Prioritizing putative influential genes in cardiovascular disease susceptibility by applying tissue-specific Mendelian randomization
- Core Method: The study developed a multi-step analysis pipeline integrating eQTL-wide association, two-sample Mendelian randomization (MR), and multiple-trait colocalization to investigate the causal pathway from genetic variants to cardiovascular traits.
- Key Findings: MR analysis provided evidence for tissue-specific genetic effects on traits like BMI (ADCY3) and cholesterol (FADS1 and SORT1 in liver tissue), demonstrating that the biological context of gene expression is critical.
- Mechanism Elucidation: Colocalization analyses suggested that DNA methylation may also play a role alongside gene expression, particularly at the FADS1/TMEM258 locus, and the pipeline identified a total of 233 candidate association signals for future functional studies.
PubMed: 30704512 DOI: 10.1186/s13073-019-0613-2 Overview generated by: Gemini 2.5 Flash, 28/11/2025
Key Findings
The study’s primary finding is the successful development and application of an analysis pipeline that integrates molecular and genetic data to prioritize genes whose tissue-specific expression or DNA methylation status influences cardiovascular disease (CVD) susceptibility.

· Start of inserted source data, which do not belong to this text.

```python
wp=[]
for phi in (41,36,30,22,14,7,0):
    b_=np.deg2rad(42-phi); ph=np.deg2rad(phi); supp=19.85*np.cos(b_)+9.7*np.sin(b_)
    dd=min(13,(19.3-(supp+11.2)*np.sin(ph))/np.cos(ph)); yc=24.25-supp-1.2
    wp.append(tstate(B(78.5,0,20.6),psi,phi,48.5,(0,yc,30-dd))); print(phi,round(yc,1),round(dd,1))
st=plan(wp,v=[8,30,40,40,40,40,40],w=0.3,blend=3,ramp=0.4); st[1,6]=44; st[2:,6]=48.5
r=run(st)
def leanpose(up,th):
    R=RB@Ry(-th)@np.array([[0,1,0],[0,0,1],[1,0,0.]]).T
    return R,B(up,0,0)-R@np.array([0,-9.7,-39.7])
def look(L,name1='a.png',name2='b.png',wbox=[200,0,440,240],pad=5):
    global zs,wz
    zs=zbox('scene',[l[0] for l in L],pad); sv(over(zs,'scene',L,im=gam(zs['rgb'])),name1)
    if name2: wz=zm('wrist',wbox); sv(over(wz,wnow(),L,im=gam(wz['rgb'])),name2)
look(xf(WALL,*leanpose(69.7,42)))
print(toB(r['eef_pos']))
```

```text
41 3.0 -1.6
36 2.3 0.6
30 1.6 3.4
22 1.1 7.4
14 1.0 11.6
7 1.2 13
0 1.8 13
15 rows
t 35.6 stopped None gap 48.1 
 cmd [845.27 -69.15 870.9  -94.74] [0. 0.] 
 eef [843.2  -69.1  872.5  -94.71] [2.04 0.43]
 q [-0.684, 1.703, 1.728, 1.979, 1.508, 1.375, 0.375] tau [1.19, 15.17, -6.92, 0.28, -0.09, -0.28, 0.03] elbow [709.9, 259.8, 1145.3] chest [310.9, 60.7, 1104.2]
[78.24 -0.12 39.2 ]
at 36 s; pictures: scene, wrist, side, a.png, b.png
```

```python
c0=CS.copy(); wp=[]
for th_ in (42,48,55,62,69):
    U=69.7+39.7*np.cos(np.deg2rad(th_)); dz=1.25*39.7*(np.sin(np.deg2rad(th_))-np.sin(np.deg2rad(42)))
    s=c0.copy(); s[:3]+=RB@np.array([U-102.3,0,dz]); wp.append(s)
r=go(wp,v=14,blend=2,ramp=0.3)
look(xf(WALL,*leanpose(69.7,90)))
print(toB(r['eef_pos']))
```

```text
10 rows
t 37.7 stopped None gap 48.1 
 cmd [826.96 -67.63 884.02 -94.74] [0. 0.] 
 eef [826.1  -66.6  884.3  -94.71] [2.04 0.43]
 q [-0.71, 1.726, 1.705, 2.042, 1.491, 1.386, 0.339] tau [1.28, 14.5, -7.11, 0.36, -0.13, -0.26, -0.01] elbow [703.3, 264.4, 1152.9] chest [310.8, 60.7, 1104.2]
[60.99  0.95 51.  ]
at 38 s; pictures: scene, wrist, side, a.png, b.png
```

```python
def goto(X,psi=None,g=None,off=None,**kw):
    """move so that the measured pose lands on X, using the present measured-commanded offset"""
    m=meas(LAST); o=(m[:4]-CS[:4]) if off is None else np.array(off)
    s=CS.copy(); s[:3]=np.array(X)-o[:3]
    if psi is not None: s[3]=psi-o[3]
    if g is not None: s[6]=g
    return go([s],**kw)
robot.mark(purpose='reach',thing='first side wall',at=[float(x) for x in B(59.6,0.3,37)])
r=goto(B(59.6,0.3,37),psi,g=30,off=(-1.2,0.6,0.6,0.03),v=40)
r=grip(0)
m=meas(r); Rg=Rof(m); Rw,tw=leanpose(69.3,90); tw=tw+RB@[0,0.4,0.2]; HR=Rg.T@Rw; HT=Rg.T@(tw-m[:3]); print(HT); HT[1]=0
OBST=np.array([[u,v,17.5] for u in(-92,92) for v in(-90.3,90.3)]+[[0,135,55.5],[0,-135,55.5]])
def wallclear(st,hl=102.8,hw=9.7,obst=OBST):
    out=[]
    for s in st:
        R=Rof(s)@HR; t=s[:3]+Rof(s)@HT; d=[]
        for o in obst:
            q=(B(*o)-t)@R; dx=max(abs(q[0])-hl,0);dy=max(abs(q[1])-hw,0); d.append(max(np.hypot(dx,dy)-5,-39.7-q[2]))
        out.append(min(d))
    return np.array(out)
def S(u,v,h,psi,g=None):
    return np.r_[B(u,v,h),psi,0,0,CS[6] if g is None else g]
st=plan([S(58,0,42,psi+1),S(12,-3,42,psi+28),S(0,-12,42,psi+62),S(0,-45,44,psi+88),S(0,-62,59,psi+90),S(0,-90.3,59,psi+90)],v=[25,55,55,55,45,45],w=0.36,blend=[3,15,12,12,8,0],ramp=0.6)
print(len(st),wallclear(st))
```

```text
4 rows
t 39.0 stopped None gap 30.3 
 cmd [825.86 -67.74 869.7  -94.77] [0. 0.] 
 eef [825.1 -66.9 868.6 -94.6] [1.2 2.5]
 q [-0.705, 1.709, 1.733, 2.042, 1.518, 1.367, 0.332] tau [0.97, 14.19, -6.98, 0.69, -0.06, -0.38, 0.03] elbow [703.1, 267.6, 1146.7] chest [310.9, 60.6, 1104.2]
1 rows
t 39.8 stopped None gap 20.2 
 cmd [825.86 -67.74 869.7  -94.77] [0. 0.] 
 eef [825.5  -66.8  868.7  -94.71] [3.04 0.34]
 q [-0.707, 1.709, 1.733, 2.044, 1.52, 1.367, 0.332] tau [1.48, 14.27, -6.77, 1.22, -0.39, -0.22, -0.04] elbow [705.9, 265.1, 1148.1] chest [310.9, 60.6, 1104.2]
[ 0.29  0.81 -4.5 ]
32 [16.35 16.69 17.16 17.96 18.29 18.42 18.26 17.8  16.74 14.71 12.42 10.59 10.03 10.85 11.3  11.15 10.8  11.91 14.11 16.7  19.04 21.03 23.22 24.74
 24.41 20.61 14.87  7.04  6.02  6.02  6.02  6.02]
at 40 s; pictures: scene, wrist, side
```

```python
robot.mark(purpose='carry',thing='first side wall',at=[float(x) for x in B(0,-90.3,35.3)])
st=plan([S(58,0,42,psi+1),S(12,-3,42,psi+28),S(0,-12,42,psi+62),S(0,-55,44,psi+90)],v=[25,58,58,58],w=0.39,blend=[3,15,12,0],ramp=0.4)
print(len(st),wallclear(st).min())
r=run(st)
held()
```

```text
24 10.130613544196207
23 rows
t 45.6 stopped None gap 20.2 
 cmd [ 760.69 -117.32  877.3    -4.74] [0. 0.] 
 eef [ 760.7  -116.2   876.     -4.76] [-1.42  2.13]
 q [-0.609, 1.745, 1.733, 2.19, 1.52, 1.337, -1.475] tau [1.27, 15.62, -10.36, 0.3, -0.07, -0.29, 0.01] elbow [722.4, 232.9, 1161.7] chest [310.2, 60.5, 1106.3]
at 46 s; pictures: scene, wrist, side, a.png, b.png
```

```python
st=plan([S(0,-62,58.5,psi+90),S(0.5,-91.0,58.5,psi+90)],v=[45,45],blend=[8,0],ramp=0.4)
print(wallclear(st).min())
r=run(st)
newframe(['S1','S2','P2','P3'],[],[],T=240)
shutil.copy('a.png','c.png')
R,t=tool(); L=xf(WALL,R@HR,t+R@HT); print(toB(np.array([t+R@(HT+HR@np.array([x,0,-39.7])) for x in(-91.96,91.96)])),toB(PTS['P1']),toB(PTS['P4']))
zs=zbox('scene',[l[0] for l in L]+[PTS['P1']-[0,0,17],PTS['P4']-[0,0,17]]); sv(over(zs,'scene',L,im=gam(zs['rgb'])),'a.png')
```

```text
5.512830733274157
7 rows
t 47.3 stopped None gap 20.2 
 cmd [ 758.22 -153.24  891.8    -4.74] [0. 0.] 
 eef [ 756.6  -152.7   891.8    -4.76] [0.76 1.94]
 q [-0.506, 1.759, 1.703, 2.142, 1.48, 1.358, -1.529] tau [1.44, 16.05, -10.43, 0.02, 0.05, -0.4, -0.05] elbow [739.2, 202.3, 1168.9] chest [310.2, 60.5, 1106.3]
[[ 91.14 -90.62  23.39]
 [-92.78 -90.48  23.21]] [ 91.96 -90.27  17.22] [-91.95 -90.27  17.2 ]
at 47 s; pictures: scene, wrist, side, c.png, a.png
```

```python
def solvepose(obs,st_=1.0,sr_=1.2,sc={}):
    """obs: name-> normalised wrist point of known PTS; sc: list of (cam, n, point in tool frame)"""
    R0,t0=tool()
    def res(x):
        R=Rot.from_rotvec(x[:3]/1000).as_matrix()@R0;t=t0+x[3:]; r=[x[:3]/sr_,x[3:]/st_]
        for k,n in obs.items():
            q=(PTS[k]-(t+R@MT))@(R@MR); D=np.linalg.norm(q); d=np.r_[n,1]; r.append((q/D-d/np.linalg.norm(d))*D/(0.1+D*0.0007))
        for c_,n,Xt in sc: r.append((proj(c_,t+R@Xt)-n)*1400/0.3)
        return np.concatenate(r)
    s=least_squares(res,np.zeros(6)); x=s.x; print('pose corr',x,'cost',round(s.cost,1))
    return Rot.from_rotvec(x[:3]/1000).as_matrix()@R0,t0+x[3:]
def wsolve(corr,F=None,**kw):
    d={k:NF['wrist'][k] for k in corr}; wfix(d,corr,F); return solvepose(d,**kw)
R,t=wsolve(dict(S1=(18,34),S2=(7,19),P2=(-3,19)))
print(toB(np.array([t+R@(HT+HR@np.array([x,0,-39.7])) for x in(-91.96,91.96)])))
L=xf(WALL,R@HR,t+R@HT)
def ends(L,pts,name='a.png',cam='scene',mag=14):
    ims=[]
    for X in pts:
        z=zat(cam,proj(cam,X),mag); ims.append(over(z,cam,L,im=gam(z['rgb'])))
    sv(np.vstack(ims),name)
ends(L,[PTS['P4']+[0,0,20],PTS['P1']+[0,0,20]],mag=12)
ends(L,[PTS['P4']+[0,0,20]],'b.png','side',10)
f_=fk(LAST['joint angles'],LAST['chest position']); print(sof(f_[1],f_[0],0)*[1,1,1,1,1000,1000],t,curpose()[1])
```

- Tissue-Specific Effects Demonstrated (MR): The Mendelian randomization (MR) analysis provided evidence for causal, tissue-specific effects at multiple genetic loci.
- Specific insights were gained at the ADCY3 locus for body mass index (BMI).
- The FADS1 locus showed effects on cholesterol levels.
- The SORT1 locus influence on cholesterol and ApoB was found to colocalize specifically in liver tissue, but not whole blood, highlighting the importance of tissue specificity.
- DNA Methylation Role: Multiple-trait colocalization (moloc) analyses suggested that changes in DNA methylation at the promoter region upstream of FADS1/TMEM258 may work in conjunction with gene expression to affect cardiovascular trait variation.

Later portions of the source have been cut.